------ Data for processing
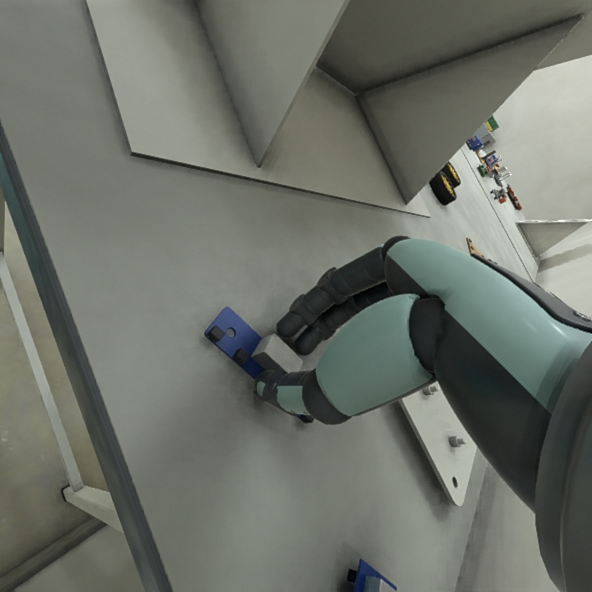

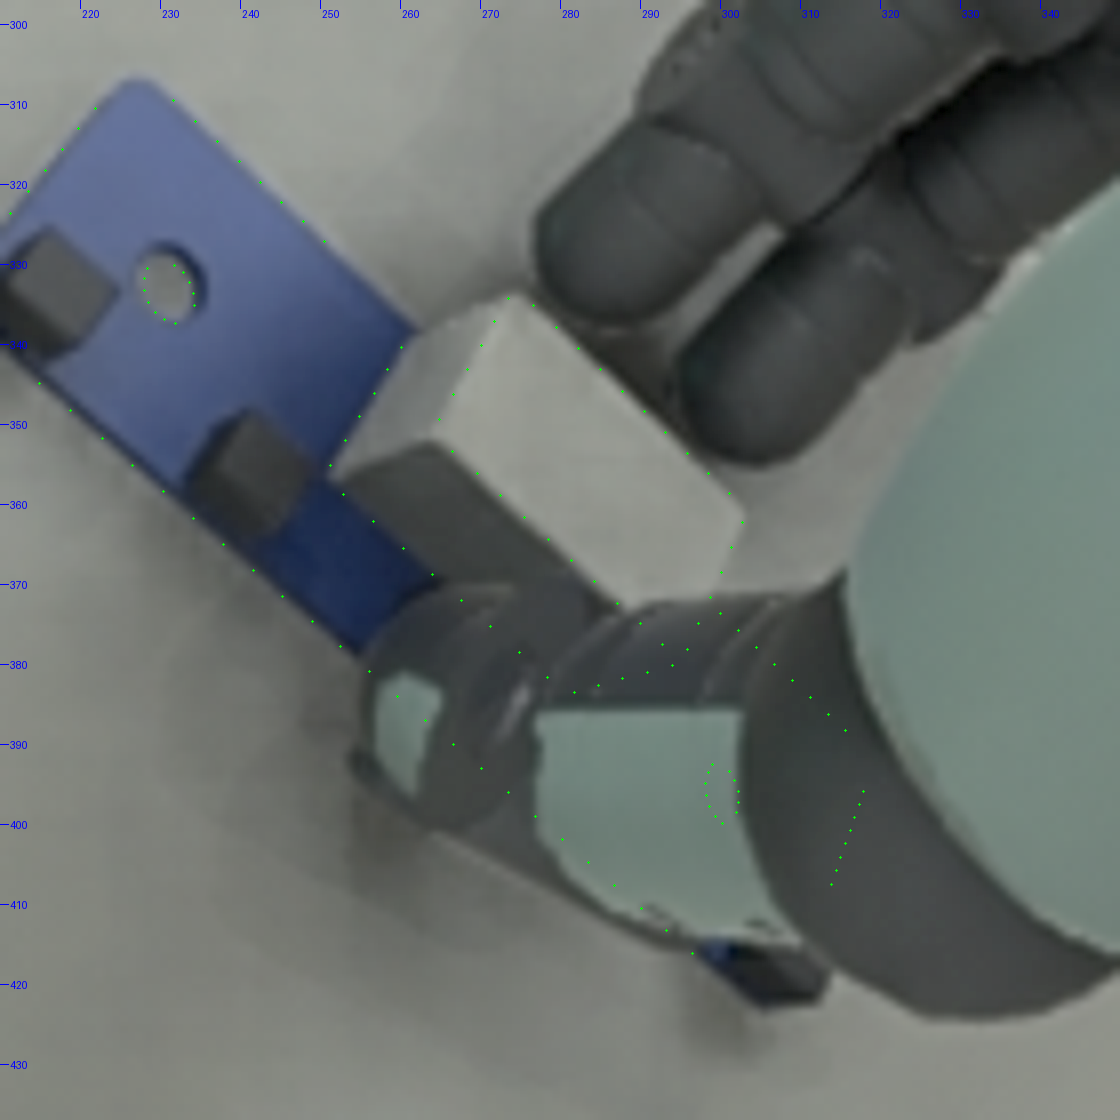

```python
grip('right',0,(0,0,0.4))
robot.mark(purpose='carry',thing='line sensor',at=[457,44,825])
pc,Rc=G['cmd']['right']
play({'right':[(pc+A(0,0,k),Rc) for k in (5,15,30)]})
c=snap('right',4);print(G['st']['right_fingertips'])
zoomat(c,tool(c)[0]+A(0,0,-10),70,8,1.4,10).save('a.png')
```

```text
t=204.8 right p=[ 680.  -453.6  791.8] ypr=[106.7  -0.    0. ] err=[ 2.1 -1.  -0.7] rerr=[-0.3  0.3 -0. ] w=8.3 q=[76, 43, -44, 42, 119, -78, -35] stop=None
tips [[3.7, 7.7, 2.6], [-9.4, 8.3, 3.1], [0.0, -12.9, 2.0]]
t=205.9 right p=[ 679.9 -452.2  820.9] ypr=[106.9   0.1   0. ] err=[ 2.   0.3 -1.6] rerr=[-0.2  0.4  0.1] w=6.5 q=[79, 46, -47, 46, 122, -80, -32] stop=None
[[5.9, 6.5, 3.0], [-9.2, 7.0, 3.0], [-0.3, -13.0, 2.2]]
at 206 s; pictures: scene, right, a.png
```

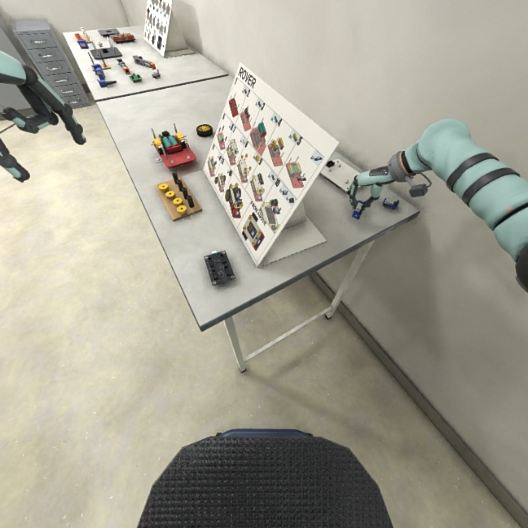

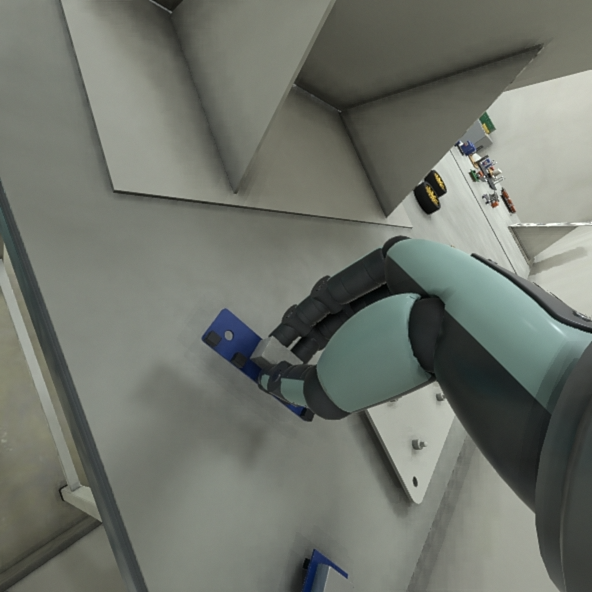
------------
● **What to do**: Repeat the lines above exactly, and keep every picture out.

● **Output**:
```python
grip('right',0,(0,0,0.4))
robot.mark(purpose='carry',thing='line sensor',at=[457,44,825])
pc,Rc=G['cmd']['right']
play({'right':[(pc+A(0,0,k),Rc) for k in (5,15,30)]})
c=snap('right',4);print(G['st']['right_fingertips'])
zoomat(c,tool(c)[0]+A(0,0,-10),70,8,1.4,10).save('a.png')
```

```text
t=204.8 right p=[ 680.  -453.6  791.8] ypr=[106.7  -0.    0. ] err=[ 2.1 -1.  -0.7] rerr=[-0.3  0.3 -0. ] w=8.3 q=[76, 43, -44, 42, 119, -78, -35] stop=None
tips [[3.7, 7.7, 2.6], [-9.4, 8.3, 3.1], [0.0, -12.9, 2.0]]
t=205.9 right p=[ 679.9 -452.2  820.9] ypr=[106.9   0.1   0. ] err=[ 2.   0.3 -1.6] rerr=[-0.2  0.4  0.1] w=6.5 q=[79, 46, -47, 46, 122, -80, -32] stop=None
[[5.9, 6.5, 3.0], [-9.2, 7.0, 3.0], [-0.3, -13.0, 2.2]]
at 206 s; pictures: scene, right, a.png
```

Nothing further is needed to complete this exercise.